Black Terence Vulmea ist ein gebürtiger Ire, der als Piratenkapitän zum Schrecken der Karibik geworden ist. Dennoch ist Vulmea ein ›guter‹ Schurke. Er achtet zwar nicht die Gesetze, wohl aber die moralischen Werte. Er ist vor allem ein Kämpfer, ein Krieger, der eine schnelle Klinge führt und weder Tod noch Teufel fürchtet …
***
Zwei Erzählungen von Robert E. Howard
übersetzt von Lore Straßl
Black Terence Vulmea ist eine weitere schillernde Gestalt in der Reihe erdachter Haudegen aus der abenteuerlichen Zeit der Karibik-Piraten.
Piratengeschichten waren gängige Kost für den Leser der Abenteuer-Magazine der zwanziger und dreißiger Jahre. Da ist vor allem zu nennen ADVENTURE MAGAZINE, das auch Robert E. Howard verschlang. Darin waren es vor allem Autoren wie Harold Lamb und Talbot Mundy, die Howard in seinen historischen und orientalischen Abenteuergeschichten inspirierten.
Darin erschien aber auch erstmals Rafael Sabatinis großartiger Roman CAPTAIN BLOOD, gefolgt von THE SEA HAWK. Und es ist wohl nicht weit hergeholt, anzunehmen, dass Sabatinis Erzählungen Howard faszinierten und ihn zu Black Vulmeas Abenteuern inspirierten.

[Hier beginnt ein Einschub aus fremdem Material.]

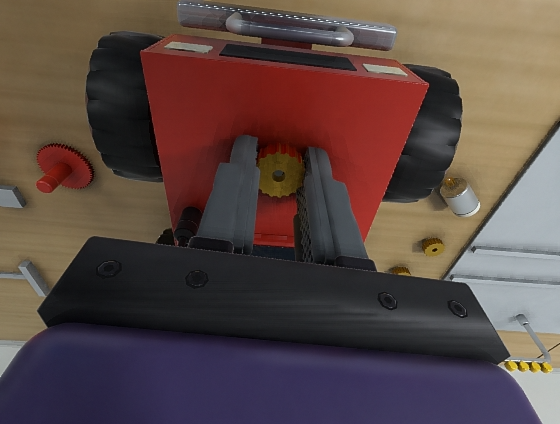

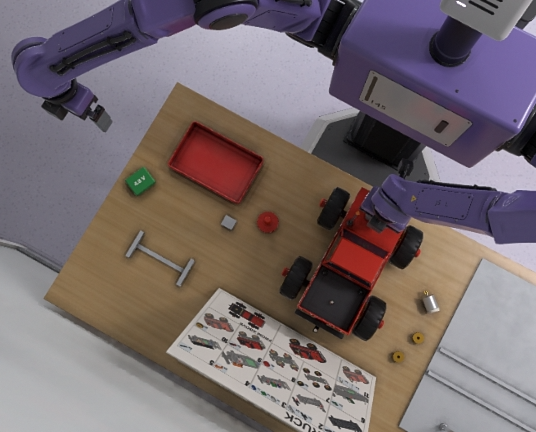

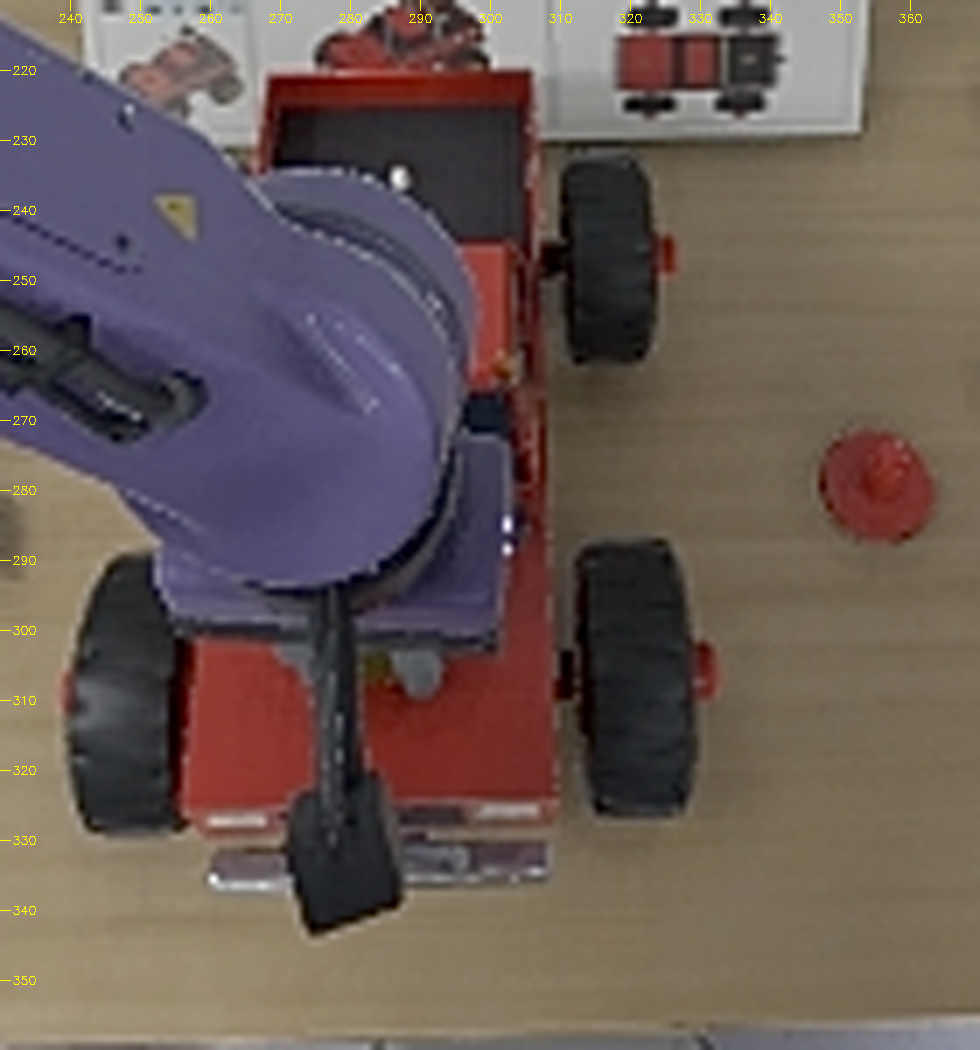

Sowohl die Gestalt Vulmeas als auch seine Abenteuer sind unverwechselbar Howard. Vulmea ist der »gute« Schurke, der zwar nicht die Gesetze, wohl aber moralische Werte achtet. Er ist vor allem ein Kämpfer, ein Krieger, nicht weniger barbarisch als Conan. In der Tat wären Conans Abenteuer in der Karibik, hätte es ihn in dieser Welt und in dieser Zeit gegeben, wohl ähnlich verlaufen.
Und Howard begnügt sich nicht mit den typischen Elementen der Piratenerzählung. Wie in seinen besten Fantasy-Abenteuern begegnen wir auch hier alten, längst verlassenen Städten, in denen das Grauen lauert, übernatürlicher Rache und legendären Schätzen, die der Tod in vielerlei Gestalt bewacht.
Über Black Terence Vulmea schrieb Howard nur die beiden vorliegenden Novellen. Keine wurde zu seinen Lebzeiten veröffentlicht.
BLACK VULMEAS RACHE erschien 1938, zwei Jahre nach Howards Tod, in dem Magazin GOLDEN FLEECE.
DIE ROTE BRUDERSCHAFT erschien erstmals 1976 in der Buchausgabe BLACK VULMEA’S VENGEANCE.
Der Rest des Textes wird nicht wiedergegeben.